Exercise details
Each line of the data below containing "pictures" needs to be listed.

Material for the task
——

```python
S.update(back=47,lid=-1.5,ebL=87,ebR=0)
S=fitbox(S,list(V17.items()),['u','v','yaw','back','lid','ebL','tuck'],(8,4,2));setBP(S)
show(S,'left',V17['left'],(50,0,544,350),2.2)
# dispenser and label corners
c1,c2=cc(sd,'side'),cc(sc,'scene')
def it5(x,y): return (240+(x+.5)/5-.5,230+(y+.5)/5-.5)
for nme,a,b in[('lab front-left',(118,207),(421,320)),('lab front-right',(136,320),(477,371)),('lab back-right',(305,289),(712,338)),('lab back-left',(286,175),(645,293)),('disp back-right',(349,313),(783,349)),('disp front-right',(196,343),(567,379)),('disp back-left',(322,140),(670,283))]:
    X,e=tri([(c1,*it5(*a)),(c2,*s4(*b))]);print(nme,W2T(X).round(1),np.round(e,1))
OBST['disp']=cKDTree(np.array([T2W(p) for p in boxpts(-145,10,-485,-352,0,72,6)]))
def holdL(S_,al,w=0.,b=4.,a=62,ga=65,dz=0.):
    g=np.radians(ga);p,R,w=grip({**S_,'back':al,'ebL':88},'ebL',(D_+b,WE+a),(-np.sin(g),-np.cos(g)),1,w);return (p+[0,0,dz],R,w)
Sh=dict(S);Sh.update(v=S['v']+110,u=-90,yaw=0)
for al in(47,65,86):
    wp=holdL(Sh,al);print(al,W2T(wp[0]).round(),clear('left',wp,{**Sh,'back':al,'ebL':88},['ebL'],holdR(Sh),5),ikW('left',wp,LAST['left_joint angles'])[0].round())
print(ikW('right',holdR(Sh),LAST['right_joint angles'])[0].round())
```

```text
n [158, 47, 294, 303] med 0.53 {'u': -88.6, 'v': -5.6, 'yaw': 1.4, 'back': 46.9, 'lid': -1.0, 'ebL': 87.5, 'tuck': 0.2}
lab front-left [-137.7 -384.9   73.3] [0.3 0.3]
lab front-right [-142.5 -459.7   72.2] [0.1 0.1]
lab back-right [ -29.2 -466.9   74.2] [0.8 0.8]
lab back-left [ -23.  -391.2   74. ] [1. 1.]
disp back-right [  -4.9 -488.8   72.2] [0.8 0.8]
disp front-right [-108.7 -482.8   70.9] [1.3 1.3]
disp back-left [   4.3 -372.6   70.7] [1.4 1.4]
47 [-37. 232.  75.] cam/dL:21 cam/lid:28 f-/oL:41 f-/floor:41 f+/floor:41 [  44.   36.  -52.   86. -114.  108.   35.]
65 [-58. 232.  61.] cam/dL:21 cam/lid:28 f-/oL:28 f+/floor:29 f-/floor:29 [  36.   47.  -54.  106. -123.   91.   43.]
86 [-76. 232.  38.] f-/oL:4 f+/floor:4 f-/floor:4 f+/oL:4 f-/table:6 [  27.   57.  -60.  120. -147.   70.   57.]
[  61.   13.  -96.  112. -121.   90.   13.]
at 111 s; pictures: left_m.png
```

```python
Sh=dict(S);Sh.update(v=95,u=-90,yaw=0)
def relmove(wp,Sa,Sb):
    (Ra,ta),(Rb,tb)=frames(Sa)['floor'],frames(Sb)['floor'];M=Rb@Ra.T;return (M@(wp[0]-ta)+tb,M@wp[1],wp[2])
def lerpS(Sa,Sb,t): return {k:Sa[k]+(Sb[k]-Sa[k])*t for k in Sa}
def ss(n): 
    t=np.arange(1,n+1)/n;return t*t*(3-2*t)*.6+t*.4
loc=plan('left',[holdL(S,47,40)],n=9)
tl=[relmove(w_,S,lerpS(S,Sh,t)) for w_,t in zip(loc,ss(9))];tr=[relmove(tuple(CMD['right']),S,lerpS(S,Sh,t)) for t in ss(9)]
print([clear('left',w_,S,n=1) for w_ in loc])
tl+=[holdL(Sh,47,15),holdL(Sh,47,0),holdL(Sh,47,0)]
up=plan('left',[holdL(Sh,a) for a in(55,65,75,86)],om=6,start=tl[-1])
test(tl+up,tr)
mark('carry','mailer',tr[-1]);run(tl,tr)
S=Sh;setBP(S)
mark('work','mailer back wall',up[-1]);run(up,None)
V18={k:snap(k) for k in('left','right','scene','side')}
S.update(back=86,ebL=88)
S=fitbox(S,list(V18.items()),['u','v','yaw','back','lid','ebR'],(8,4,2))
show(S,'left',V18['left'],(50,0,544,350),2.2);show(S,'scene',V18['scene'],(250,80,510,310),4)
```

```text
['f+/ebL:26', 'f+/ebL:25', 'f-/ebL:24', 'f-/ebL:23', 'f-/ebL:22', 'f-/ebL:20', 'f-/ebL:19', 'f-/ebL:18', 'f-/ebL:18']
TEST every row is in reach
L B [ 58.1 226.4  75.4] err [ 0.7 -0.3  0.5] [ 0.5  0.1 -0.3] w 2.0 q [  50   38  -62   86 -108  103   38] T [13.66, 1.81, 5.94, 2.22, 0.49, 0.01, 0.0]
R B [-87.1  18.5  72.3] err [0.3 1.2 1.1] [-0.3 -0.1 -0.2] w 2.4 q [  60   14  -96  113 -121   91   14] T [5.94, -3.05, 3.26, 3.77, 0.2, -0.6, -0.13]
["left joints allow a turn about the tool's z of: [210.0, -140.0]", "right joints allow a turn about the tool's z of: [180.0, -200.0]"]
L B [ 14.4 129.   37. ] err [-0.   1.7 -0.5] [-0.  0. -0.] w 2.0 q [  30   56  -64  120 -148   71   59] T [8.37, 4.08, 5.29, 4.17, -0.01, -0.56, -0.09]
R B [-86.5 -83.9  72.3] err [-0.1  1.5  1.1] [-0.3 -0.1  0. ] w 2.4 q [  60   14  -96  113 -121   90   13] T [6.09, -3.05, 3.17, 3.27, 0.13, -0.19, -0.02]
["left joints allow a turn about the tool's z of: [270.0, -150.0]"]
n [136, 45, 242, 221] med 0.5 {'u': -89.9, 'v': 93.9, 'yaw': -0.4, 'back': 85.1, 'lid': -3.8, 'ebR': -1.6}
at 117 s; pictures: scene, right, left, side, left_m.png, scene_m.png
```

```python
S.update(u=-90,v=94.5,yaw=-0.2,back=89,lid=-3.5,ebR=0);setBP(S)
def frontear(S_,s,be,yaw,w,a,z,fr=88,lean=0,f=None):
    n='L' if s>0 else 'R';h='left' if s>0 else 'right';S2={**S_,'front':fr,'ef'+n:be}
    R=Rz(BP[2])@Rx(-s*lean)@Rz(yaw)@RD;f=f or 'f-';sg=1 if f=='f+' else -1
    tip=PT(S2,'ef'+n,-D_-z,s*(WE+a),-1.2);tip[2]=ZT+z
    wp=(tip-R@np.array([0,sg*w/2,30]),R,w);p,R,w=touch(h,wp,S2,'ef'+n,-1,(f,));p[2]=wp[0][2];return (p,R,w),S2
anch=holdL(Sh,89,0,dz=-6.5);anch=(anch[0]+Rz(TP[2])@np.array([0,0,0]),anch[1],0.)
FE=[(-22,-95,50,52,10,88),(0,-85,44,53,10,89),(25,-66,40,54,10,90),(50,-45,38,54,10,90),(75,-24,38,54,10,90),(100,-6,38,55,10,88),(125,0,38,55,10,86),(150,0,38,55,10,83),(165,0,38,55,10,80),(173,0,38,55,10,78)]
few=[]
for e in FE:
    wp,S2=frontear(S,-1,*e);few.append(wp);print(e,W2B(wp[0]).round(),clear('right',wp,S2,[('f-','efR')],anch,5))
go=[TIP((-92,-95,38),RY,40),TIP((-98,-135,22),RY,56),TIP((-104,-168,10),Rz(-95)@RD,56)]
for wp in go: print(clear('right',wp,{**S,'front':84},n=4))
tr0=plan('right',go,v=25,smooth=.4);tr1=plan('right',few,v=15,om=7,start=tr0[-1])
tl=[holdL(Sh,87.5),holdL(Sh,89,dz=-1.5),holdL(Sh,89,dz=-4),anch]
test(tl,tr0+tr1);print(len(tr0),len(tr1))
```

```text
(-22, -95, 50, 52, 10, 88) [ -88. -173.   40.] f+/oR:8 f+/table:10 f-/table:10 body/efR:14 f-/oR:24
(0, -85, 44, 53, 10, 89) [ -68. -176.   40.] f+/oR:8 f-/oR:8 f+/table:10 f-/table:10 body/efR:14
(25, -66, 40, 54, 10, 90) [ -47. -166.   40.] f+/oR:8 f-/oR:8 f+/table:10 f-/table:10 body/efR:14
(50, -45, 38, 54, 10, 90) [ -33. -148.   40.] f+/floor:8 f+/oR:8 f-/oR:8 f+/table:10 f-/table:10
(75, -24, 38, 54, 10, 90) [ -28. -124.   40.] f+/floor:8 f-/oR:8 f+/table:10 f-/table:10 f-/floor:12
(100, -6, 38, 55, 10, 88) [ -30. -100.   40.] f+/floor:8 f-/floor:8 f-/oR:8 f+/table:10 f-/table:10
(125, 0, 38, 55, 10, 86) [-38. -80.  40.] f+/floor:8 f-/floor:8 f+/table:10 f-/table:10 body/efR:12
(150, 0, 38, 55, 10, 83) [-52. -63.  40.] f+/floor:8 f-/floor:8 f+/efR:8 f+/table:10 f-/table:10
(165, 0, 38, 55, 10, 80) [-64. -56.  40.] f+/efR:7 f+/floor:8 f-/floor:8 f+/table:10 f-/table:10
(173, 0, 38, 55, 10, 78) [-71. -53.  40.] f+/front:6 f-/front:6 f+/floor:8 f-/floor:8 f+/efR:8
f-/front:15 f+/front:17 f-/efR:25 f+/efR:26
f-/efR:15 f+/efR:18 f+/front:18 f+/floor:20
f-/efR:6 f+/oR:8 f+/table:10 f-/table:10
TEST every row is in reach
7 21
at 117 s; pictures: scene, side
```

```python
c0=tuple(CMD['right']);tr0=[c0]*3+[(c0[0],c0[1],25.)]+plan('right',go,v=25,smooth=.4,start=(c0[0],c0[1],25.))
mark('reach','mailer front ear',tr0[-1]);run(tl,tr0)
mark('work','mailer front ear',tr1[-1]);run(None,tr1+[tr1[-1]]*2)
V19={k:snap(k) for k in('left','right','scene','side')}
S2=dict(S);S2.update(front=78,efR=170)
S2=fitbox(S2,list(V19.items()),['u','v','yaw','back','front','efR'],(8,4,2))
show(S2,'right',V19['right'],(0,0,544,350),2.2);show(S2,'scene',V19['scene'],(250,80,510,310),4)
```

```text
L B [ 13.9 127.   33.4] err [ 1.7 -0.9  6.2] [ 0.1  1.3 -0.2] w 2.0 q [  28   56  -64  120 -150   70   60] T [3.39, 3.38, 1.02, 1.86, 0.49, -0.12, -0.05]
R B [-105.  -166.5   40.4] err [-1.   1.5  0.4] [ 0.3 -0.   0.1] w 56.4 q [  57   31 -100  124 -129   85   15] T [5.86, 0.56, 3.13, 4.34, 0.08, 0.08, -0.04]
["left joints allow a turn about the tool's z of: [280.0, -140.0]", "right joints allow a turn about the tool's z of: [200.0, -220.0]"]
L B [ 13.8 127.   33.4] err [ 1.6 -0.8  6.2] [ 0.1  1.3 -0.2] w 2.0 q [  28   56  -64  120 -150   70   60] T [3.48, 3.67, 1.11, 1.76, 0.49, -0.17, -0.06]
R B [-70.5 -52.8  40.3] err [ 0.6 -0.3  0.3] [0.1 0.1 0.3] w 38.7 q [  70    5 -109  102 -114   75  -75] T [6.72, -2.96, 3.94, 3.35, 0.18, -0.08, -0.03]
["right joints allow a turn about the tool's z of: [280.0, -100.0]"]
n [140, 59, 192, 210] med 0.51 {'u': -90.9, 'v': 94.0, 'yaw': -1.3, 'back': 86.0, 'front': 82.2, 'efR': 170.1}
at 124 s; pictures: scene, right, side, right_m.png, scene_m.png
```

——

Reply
at 111 s; pictures: left_m.png
at 117 s; pictures: scene, right, left, side, left_m.png, scene_m.png
at 117 s; pictures: scene, side
at 124 s; pictures: scene, right, side, right_m.png, scene_m.png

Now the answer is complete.